So we set a couple of nets despite presentiments of doggies and spiders . My hands were nearly healed from last time.

The weather is Instant Summer.




Jetskis spume in mad paroxysms and ghostly angling craft drift across the bay's mouth on mysterious missions.
The sea and the sky are faintly rippled various blues.
I gave up my wetsuit for a pair of ragged sawn off jeans and a sunhat.





The first net had a polite delegation of spiders & doggies and three nice pollack.



We were out on the peak of a big tide and the other net buoy was lost.
Perhaps the tide, a passing boat, a massive catch. We decided we should go back at low tide.
It was a another place, with towering rocks where we had paddled that morning.
The net was there, part draped over a rock with a fat pollack twisted up in the buoy end.




There was a wrasse, a pollack and two fine mullet in its length.
The mullet were flapping fresh in.
I suspect they come in on the low tide to feed on the deeper pastures of seaweed.
We went into a bay and untwisted and bagged the net.
The other net likewise held two fresh mullet, spidercrabs, and wrasse.
Unless I am fish-starved I let the wrasse go, as janitors of these particular coves.

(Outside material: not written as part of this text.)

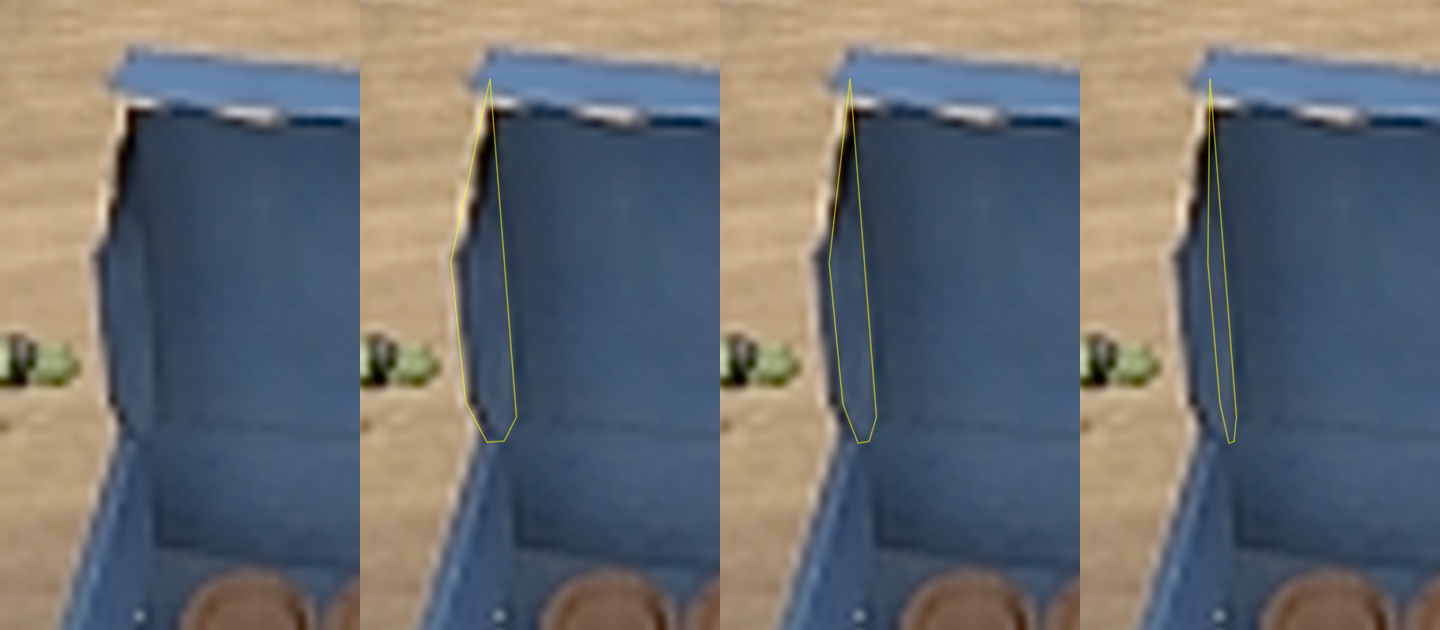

The pots have been hopeless, though set so close in the buoys knock the rocks.

When we came in, four hours had passed, and I dreamed of a sea of Earl Grey Tea.

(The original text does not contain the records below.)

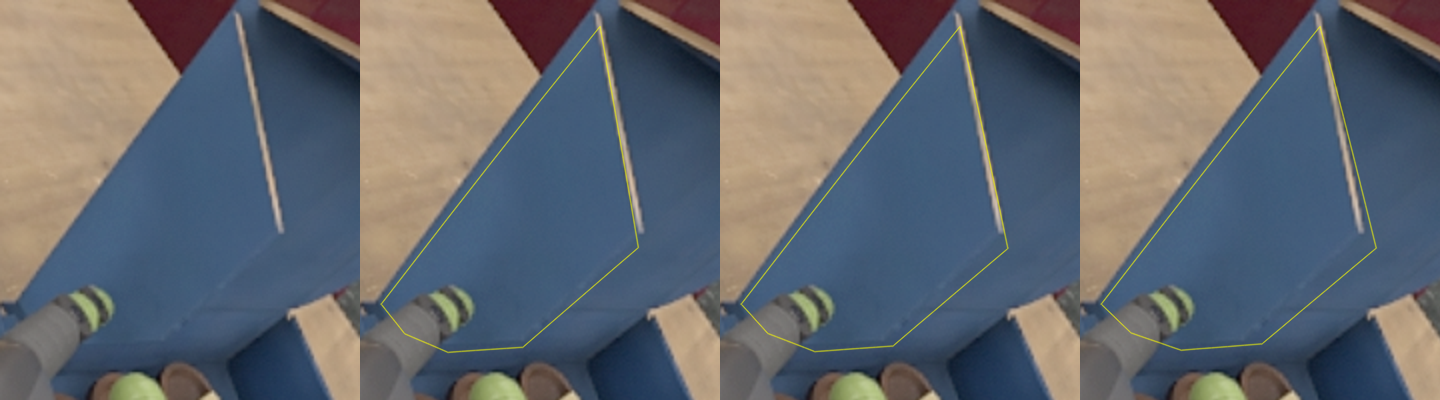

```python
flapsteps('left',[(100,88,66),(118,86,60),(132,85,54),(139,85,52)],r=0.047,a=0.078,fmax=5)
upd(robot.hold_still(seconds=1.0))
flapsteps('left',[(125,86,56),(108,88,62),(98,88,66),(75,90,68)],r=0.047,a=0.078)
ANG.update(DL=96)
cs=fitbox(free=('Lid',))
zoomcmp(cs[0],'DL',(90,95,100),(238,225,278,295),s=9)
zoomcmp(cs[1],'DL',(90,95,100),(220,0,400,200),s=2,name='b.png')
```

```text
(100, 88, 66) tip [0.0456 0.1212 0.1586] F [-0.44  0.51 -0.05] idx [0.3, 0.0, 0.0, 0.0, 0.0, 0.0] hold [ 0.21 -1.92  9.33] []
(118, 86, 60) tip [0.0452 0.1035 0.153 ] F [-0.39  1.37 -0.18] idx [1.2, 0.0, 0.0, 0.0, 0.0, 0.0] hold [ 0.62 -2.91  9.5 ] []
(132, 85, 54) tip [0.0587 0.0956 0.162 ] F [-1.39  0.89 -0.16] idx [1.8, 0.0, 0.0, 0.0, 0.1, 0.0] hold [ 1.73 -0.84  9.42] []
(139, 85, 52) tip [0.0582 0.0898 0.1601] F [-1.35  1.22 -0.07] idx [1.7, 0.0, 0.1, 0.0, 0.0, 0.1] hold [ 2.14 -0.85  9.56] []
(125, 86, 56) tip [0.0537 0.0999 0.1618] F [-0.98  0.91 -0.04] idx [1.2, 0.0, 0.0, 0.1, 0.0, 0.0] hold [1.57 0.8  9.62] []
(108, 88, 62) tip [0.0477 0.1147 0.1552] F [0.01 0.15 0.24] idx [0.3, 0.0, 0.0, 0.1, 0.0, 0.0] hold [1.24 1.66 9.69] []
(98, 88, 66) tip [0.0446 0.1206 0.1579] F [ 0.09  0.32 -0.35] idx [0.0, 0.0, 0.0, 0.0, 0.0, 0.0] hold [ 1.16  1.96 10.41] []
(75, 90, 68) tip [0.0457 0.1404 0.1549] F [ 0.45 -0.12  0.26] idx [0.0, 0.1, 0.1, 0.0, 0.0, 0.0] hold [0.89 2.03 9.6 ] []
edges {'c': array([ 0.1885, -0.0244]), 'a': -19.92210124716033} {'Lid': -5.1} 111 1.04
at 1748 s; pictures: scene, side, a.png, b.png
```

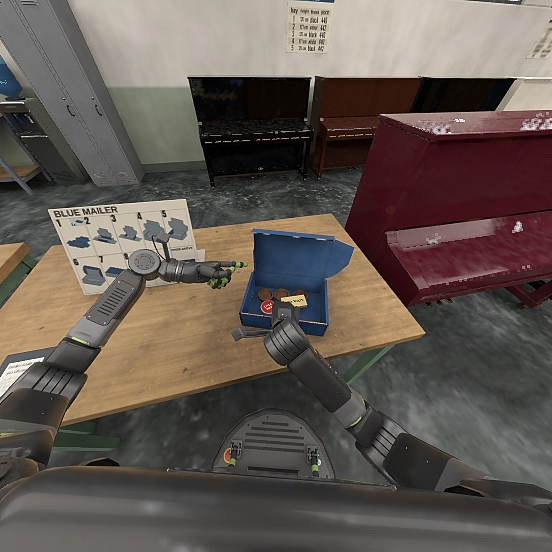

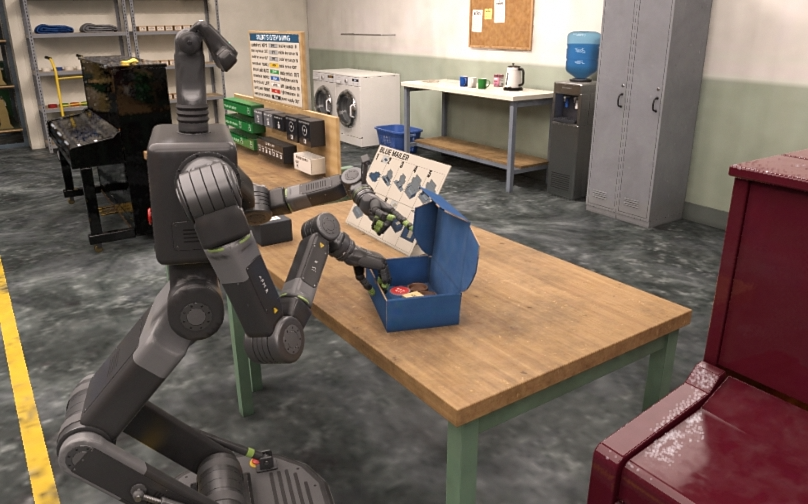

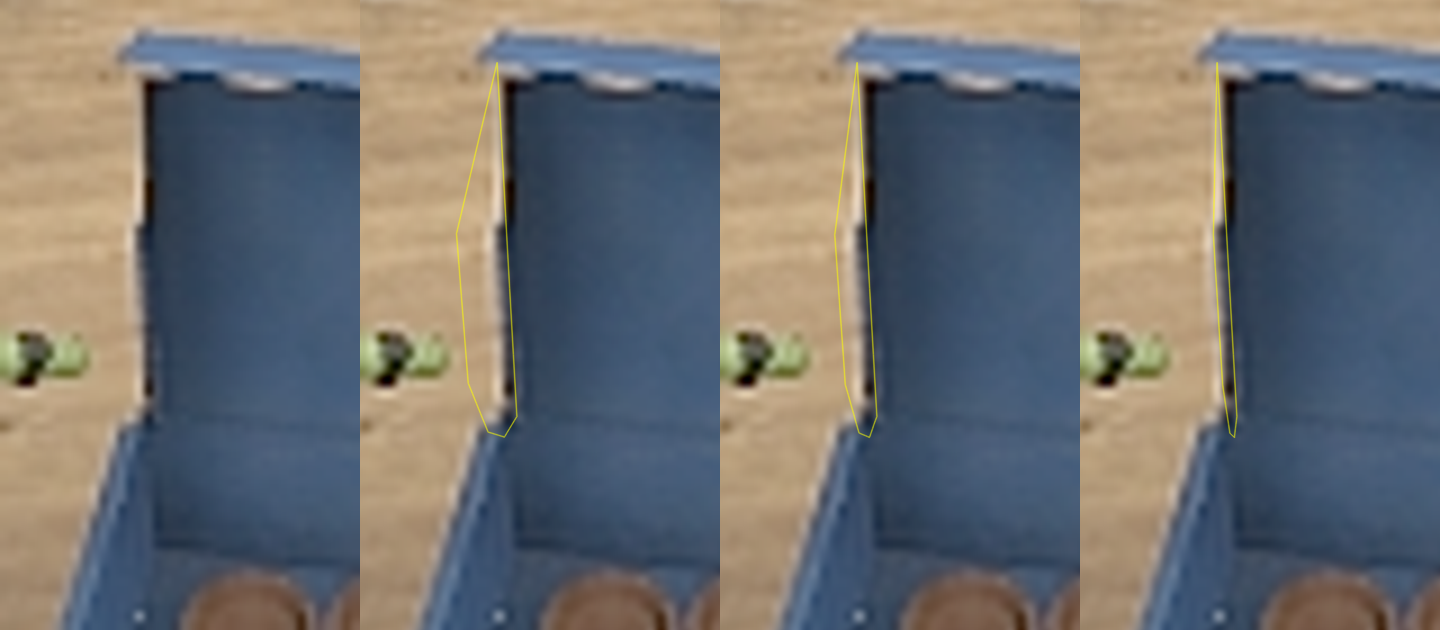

There are people who pursue a purpose so deeply on the sea that part of them never really comes back.
Their skin burns black with the sun; their eyes crease into thin lines against the glare. They carry the loneliness of Being with dignity.

There is an increasing tribe of beach-bums, who just about hold down jobs in cities, but live to surf and sailboard.
Young disciples of the Elemental. Their lives are measured in sea days.
They are as stricken as any oceanic Ahab.



The fisherman's day ends slowly, as you have to find useful homes for your catch. Long days seem to take pleasure in getting even longer.

I admit I gave the spiders away.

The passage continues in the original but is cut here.